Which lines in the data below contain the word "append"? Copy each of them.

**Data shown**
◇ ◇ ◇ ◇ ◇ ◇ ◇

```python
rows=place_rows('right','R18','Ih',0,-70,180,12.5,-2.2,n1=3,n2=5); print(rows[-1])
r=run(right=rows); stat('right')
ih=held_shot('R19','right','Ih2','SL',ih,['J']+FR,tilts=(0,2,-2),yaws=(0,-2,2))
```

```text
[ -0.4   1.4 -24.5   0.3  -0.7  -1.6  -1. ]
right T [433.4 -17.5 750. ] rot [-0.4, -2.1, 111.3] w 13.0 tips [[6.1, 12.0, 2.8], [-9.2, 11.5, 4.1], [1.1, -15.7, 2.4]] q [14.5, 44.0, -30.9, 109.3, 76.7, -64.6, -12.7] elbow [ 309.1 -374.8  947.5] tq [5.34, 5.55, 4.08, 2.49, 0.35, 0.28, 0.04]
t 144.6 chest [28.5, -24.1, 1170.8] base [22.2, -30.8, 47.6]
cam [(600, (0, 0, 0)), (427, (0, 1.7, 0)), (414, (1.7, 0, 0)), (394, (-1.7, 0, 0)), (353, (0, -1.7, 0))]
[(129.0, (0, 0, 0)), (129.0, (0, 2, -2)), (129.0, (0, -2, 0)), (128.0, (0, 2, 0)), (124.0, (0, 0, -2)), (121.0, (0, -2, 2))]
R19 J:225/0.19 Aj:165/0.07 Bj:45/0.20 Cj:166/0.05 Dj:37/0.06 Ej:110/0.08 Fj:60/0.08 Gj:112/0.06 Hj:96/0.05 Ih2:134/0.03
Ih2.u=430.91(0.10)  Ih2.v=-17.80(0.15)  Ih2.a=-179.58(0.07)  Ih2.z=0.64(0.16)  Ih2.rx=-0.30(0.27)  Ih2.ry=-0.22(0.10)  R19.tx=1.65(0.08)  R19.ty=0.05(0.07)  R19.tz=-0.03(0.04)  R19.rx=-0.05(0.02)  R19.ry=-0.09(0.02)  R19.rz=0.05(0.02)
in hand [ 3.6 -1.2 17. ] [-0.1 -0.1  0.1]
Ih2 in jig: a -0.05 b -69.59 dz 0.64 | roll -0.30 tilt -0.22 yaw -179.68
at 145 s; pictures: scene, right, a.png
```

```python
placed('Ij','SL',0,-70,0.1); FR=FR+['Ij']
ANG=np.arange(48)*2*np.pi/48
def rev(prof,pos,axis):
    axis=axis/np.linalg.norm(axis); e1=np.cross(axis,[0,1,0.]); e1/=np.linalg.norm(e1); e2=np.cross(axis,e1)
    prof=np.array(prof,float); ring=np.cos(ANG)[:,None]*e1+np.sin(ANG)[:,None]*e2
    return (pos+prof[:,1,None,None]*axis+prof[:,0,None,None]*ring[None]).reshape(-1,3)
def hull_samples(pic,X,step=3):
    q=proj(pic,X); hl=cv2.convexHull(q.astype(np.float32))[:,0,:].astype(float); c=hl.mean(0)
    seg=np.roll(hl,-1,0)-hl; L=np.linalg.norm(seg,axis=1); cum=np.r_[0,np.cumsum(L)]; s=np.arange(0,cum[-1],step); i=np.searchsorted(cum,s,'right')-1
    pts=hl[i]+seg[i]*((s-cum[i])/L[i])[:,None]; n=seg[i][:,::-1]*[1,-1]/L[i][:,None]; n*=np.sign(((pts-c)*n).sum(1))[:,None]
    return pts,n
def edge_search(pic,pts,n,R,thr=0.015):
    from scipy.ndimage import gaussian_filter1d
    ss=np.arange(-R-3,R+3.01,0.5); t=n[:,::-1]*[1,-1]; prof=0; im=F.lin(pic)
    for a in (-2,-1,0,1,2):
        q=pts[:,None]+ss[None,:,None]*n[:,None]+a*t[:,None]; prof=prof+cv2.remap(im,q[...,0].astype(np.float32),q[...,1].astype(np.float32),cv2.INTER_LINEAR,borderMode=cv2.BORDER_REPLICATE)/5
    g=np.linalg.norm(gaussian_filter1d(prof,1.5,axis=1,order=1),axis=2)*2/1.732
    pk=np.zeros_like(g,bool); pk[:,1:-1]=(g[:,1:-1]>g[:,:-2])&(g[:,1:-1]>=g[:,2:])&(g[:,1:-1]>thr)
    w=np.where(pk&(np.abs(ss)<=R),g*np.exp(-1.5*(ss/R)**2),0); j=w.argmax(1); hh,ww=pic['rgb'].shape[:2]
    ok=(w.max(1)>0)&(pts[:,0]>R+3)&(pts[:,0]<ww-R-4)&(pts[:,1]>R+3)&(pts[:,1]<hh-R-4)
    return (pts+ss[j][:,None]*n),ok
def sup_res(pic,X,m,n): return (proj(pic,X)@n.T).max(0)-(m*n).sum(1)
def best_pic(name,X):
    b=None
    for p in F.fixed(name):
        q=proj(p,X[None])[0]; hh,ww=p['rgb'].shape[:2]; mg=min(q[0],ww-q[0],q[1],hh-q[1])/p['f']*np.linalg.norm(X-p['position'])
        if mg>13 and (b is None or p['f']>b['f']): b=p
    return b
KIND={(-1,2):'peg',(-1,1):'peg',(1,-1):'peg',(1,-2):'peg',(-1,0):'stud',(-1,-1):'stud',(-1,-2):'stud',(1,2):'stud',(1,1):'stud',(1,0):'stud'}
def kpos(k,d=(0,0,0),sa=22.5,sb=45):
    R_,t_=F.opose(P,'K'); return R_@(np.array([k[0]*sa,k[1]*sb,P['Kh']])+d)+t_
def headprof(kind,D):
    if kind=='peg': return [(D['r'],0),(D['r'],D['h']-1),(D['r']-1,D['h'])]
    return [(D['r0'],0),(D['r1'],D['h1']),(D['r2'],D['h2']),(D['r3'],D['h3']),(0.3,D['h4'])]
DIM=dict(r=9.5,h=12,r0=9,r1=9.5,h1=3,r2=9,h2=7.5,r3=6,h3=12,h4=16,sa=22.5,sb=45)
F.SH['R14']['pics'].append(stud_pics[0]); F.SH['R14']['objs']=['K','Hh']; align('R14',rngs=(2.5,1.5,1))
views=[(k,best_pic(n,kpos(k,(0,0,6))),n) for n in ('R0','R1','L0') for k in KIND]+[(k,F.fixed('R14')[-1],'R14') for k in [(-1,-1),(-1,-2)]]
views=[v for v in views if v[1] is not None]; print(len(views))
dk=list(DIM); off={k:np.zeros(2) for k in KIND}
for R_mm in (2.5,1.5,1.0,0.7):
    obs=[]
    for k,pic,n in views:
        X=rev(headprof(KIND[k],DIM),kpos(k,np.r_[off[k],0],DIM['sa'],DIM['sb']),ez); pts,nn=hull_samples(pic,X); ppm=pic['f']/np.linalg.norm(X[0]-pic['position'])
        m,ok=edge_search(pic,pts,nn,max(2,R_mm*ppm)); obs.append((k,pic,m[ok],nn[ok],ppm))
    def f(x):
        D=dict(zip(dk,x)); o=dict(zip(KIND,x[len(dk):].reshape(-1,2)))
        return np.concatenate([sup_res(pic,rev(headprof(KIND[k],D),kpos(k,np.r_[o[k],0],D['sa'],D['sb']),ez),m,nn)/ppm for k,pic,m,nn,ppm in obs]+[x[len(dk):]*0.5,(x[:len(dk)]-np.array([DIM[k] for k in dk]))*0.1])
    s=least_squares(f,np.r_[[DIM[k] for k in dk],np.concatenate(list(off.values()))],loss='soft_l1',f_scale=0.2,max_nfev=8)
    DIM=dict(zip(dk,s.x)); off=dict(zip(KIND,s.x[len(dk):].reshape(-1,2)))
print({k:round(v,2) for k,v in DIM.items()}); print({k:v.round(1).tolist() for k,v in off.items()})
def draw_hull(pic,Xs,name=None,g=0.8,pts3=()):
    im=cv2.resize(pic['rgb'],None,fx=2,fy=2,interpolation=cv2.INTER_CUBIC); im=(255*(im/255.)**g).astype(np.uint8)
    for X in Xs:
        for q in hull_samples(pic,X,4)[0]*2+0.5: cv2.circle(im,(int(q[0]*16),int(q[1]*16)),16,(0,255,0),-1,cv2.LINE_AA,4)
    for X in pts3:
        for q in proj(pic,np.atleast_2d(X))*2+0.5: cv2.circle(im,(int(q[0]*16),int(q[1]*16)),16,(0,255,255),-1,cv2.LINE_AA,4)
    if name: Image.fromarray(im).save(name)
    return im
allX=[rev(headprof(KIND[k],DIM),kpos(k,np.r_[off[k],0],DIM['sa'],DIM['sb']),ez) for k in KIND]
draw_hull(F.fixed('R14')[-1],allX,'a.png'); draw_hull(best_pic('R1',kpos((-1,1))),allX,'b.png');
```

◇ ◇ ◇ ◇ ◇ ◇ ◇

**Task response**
F.SH['R14']['pics'].append(stud_pics[0]); F.SH['R14']['objs']=['K','Hh']; align('R14',rngs=(2.5,1.5,1))
        m,ok=edge_search(pic,pts,nn,max(2,R_mm*ppm)); obs.append((k,pic,m[ok],nn[ok],ppm))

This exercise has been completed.